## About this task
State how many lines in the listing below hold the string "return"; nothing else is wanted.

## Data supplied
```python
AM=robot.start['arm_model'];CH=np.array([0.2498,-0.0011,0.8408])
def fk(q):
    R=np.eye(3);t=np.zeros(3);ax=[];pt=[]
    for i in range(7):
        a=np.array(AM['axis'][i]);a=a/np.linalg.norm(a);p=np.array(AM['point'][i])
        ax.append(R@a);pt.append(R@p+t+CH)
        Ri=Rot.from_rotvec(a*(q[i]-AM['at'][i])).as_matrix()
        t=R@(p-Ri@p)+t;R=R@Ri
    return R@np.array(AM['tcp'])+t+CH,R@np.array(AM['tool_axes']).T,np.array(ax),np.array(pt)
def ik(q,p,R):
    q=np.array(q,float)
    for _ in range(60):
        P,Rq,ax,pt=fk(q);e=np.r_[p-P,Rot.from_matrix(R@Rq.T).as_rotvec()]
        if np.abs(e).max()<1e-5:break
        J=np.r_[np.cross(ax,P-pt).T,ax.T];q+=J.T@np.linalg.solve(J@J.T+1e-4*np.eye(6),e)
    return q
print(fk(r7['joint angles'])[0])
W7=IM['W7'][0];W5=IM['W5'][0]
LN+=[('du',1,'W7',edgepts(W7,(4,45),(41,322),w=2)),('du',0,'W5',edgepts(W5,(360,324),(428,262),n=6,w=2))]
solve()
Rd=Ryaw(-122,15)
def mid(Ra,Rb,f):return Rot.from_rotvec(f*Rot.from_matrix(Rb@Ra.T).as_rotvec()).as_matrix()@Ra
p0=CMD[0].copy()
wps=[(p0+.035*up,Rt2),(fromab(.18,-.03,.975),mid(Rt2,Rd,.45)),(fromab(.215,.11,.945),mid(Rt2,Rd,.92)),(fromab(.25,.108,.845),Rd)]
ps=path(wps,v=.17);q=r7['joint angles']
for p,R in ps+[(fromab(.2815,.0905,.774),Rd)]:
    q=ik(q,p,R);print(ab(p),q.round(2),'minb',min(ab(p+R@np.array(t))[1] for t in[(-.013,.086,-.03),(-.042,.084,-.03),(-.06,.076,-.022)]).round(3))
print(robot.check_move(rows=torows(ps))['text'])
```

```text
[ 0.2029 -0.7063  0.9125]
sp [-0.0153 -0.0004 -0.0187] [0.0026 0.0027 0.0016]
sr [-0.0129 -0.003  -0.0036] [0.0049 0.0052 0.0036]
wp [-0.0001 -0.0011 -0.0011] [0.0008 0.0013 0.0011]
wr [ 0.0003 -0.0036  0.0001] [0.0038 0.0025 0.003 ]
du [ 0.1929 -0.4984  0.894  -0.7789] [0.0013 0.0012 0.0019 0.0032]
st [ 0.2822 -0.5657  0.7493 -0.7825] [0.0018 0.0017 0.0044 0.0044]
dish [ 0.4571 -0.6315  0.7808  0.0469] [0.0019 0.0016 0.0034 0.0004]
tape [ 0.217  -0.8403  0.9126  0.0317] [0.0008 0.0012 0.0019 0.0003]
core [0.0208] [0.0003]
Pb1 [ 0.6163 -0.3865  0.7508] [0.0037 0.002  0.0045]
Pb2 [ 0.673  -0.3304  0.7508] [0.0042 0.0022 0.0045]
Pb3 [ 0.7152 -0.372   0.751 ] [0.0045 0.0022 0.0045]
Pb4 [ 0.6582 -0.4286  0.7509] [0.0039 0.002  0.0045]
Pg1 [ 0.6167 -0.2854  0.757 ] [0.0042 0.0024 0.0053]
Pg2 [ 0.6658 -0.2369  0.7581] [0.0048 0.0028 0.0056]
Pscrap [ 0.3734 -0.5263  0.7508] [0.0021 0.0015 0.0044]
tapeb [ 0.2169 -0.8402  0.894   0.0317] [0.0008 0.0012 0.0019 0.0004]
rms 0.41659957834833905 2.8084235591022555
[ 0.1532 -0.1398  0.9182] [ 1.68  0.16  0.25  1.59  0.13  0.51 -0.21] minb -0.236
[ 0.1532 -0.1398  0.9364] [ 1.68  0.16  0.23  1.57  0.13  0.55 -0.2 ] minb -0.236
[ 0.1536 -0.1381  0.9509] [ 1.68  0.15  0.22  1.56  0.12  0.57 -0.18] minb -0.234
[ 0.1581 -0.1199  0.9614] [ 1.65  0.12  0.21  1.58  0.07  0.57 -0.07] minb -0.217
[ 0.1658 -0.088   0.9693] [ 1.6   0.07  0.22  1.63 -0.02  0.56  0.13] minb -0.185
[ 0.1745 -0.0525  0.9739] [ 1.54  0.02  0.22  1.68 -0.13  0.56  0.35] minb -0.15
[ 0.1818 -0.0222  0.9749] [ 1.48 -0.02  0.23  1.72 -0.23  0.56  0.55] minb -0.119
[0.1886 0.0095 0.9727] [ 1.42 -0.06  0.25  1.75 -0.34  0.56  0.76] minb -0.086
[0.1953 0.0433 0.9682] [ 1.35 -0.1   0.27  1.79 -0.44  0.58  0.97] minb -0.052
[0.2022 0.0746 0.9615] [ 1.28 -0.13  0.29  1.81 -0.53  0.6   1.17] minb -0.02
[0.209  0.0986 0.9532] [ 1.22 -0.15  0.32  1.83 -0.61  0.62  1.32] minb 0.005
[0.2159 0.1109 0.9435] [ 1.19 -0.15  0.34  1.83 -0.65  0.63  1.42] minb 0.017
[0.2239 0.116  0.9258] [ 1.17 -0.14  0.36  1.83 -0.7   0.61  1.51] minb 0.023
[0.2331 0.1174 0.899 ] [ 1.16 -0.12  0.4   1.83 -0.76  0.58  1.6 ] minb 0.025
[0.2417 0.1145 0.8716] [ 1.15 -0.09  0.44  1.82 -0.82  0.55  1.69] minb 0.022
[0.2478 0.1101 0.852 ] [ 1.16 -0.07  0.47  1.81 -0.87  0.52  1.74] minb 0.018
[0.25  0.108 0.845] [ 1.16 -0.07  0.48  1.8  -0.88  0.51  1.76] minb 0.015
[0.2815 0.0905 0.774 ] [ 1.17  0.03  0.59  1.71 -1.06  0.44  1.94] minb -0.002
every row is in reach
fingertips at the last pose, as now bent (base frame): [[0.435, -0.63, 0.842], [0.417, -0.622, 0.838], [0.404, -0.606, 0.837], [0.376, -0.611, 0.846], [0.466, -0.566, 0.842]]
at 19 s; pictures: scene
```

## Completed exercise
3